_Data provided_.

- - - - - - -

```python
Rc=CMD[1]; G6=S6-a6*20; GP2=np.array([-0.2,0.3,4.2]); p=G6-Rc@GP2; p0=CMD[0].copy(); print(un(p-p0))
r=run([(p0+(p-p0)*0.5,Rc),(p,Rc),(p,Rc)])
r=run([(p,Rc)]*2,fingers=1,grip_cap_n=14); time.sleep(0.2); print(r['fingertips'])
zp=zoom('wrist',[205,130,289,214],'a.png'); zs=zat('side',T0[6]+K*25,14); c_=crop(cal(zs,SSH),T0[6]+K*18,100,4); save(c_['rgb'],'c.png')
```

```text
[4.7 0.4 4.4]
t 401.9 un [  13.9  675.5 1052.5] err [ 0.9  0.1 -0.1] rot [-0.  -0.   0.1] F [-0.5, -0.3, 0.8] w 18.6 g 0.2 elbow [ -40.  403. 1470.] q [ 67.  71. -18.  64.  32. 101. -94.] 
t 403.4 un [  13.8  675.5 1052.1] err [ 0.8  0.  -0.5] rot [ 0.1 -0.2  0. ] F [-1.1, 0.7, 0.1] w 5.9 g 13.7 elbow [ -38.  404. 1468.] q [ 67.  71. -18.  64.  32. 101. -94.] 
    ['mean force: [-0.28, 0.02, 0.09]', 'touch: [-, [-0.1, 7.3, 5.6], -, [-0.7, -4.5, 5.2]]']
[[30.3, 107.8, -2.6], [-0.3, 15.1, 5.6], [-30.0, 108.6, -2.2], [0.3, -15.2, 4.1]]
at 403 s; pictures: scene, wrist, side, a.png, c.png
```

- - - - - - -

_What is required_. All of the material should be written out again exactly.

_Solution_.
```python
Rc=CMD[1]; G6=S6-a6*20; GP2=np.array([-0.2,0.3,4.2]); p=G6-Rc@GP2; p0=CMD[0].copy(); print(un(p-p0))
r=run([(p0+(p-p0)*0.5,Rc),(p,Rc),(p,Rc)])
r=run([(p,Rc)]*2,fingers=1,grip_cap_n=14); time.sleep(0.2); print(r['fingertips'])
zp=zoom('wrist',[205,130,289,214],'a.png'); zs=zat('side',T0[6]+K*25,14); c_=crop(cal(zs,SSH),T0[6]+K*18,100,4); save(c_['rgb'],'c.png')
```

```text
[4.7 0.4 4.4]
t 401.9 un [  13.9  675.5 1052.5] err [ 0.9  0.1 -0.1] rot [-0.  -0.   0.1] F [-0.5, -0.3, 0.8] w 18.6 g 0.2 elbow [ -40.  403. 1470.] q [ 67.  71. -18.  64.  32. 101. -94.] 
t 403.4 un [  13.8  675.5 1052.1] err [ 0.8  0.  -0.5] rot [ 0.1 -0.2  0. ] F [-1.1, 0.7, 0.1] w 5.9 g 13.7 elbow [ -38.  404. 1468.] q [ 67.  71. -18.  64.  32. 101. -94.] 
    ['mean force: [-0.28, 0.02, 0.09]', 'touch: [-, [-0.1, 7.3, 5.6], -, [-0.7, -4.5, 5.2]]']
[[30.3, 107.8, -2.6], [-0.3, 15.1, 5.6], [-30.0, 108.6, -2.2], [0.3, -15.2, 4.1]]
at 403 s; pictures: scene, wrist, side, a.png, c.png
```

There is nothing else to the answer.